Тут вступили в песню голоса девушки и слепого солдата вопрошая:-
      Куда идти теперь солдату?
      Кому нести печаль свою?

     Слепой смотрел своими незрячими глазами куда-то вперёд и чётко выговаривал слова песни. Голос девушки выделялся на фоне грубоватых мужских голосов, добавляя тоску. Окружившие поющих прохожие молча слушали эту песню о горькой судьбе незнакомого солдата, пришедшего с войны живым, у которого вместо дома и семьи остался только заросший травой холмик. Люди виновато отводили свои взгляды от девушки, стараясь не напоминать ей об уродстве лица. А в песне солдат пытался поговорить с женой, но шорох, потревоженного ветром ковыля, был ответом ему. Многие из слушающих также потеряли своих родных и слова песни бередили душу. Безногий, склонив голову к мехам гармони, продолжал скорбное повествование своим хриплым голосом. Слепой, не мигая, смотрел сквозь стоящих людей и кто мог сказать, что вспоминалось ему из прошлой жизни, когда вот сейчас он помогал вести песню.

     Девушка оглядывала окружающих но, наверное, никого не замечала, погружённая в себя. Только слова песни, вырывающиеся из дырки её рта, сплетались с голосами мужчин. Женщины в толпе всхлипывали, не стесняясь, а мужики только покрякивали:-
      Хмелел солдат, слеза катилась,
      Слеза несбывшихся надежд...

     Я, мальчишка, слушал эти горькие слова и мои глаза были "на мокром месте". Рядом стояли  взрослые люди, все бедно одетые, для которых слово "горе" не в новинку. Тишина. То один, то другой мужик, опустив голову, изредка прокашливался и потирал ладонью щеку. Когда песня закончилась, несколько человек положили в приготовленную для подаяний фуражку смятые бумажные деньги, а кто-то не смог положить, потому что не было у людей денег. Все стали тихо расходиться, негромко переговариваясь между собой.

     Девушка поклонилась, благодаря всех за внимание.
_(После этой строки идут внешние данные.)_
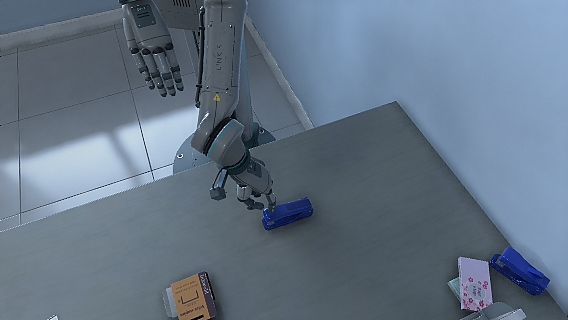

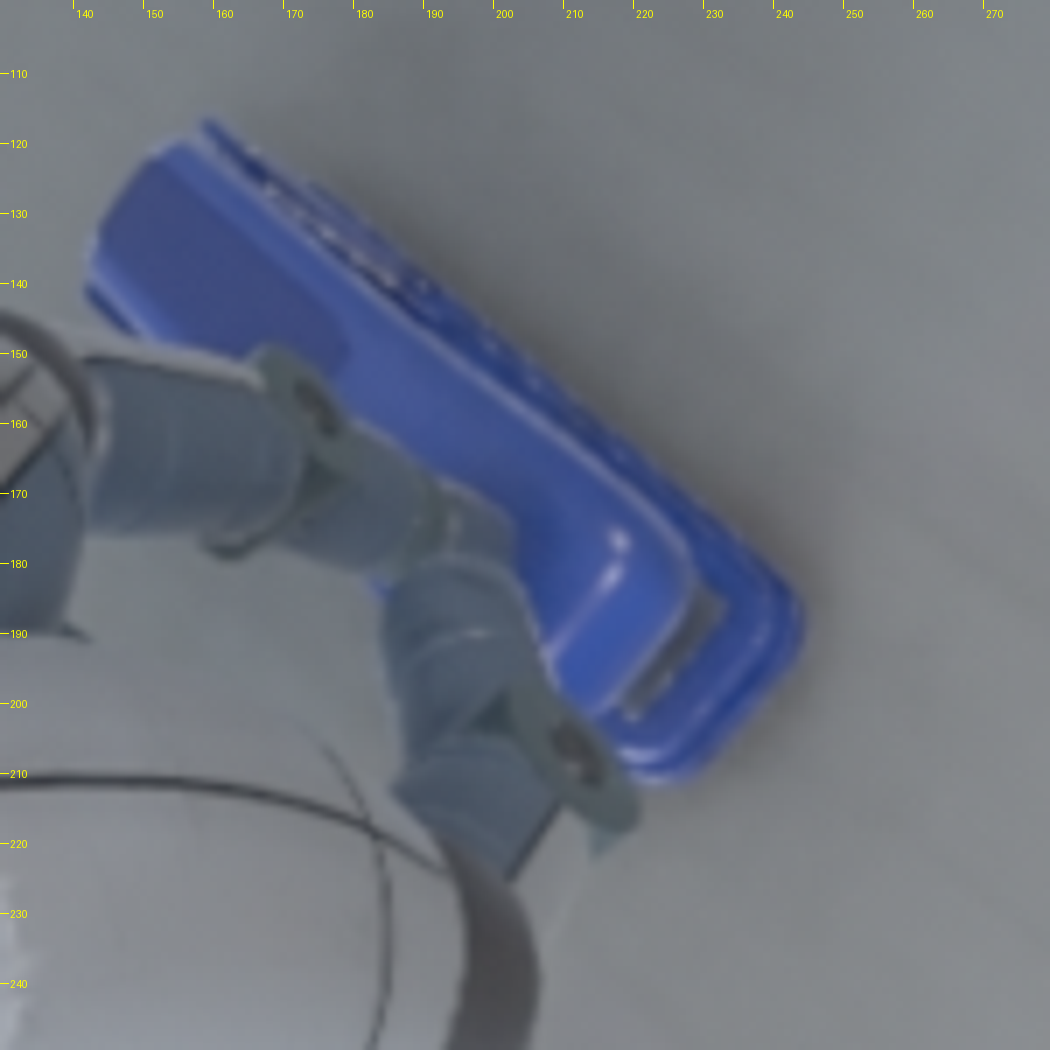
Поддерживая слепого, который теперь нёс на плече гармонь, она свободной рукой потянула за собой тележку безногого. Тот взял специальные колодки и стал отталкиваться ими от земли, помогая девушке везти себя. Куда они пошли и где обитали? Много калек ездило на поездах по стране, прося в вагонах милостыню.

     Я не мог тогда знать, что пройдёт 20 лет и известный на всю страну певец Марк Бернес исполнит по всесоюзному радио эту песню и она прозвучит, как бы впервые. Но это не так. Впервые я услышал, как её пели просящие милостыню, изуродованные страшной войной три человека.

     Больше я их не видел. Время шло и как-то незаметно с улиц наших городов исчезли все эти несчастные калеки. Куда они подевались?  Поговаривали тогда, мол, их поместили в специальные дома для инвалидов войны, где они, видимо, и закончили свою жизнь. Насколько это верно, кто знает?

хххх

     А на окраине нашего тихого Арзамаса, за выкрашенным зелёной краской высоким деревянным забором, жило своей закрытой жизнью  военное училище. Вот рота будущих офицеров, гулко печатая шаг кирзовыми солдатскими сапогами, проходит улицей и над строем звучит голос запевалы:-
        Идут полки и с севера и с юга,
        С донских степей и с забайкальских гор...
     Строй курсантов окружают мальчишки, старательно выдерживая шаг. И пусть эти пацаны сейчас босиком шагают по булыжной мостовой, но они вплетают свои звонкие голоса в общее пение роты, подхватывая припев:-
        Стоим на страже всегда-всегда!
        И, если скажет Страна Труда,
        Прицелом точным - врага в упор...

     А ведь эту же песню пели, наверное, и те трое, изувеченные страшной войной. Кто  может знать, не придётся ли кому-то из поющих сейчас молодых и здоровых парней разделить участь несчастных калек, просивших подаяние у обшарпанной кирпичной стены?


Примечание.

     Первое название песни "Прасковья". Песня родилась в 1945 году. Автор поэт Михаил Исаковский, соавтор композитор Матвей Блантер. Первое исполнение по всесоюзному радио в 1946 году. Песня сразу же была запрещена к исполнению на радио, поскольку слишком "потакала народному горю". Ещё раз прозвучала в 1960 году в исполнении Марка Бернеса  под названием "Враги сожгли родную хату".  Окончательно песня была "реабилитирована" в 1965 году в канун 20-летия Победы в Великой Отечественной войне.